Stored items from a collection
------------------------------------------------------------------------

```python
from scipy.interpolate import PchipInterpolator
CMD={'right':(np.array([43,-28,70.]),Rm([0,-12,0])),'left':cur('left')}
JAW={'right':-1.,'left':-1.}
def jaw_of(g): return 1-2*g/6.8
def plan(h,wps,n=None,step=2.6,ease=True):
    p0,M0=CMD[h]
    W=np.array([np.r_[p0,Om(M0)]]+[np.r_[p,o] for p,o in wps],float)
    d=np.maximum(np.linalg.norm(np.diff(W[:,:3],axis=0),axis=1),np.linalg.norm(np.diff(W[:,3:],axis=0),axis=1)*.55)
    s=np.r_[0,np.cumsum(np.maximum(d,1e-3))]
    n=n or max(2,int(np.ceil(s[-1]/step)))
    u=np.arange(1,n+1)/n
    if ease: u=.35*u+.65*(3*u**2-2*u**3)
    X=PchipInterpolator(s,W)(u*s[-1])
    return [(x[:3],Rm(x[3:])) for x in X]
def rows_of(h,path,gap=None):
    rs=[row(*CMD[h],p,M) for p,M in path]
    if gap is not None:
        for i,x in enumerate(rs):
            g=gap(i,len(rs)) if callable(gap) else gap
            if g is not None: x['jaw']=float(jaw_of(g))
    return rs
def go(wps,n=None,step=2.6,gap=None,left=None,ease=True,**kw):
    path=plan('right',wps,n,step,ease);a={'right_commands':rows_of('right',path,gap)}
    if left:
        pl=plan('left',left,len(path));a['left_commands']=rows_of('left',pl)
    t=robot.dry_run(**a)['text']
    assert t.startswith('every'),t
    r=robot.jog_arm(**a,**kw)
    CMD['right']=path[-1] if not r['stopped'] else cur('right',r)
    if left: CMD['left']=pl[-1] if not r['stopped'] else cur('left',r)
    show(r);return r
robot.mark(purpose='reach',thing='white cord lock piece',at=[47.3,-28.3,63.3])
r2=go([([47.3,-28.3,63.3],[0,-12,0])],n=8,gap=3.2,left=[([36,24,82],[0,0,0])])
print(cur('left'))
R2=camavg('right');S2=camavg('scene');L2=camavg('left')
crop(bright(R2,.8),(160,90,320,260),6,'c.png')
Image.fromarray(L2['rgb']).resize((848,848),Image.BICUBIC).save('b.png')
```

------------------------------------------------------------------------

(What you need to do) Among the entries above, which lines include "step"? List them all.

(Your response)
def plan(h,wps,n=None,step=2.6,ease=True):
    n=n or max(2,int(np.ceil(s[-1]/step)))
def go(wps,n=None,step=2.6,gap=None,left=None,ease=True,**kw):
    path=plan('right',wps,n,step,ease);a={'right_commands':rows_of('right',path,gap)}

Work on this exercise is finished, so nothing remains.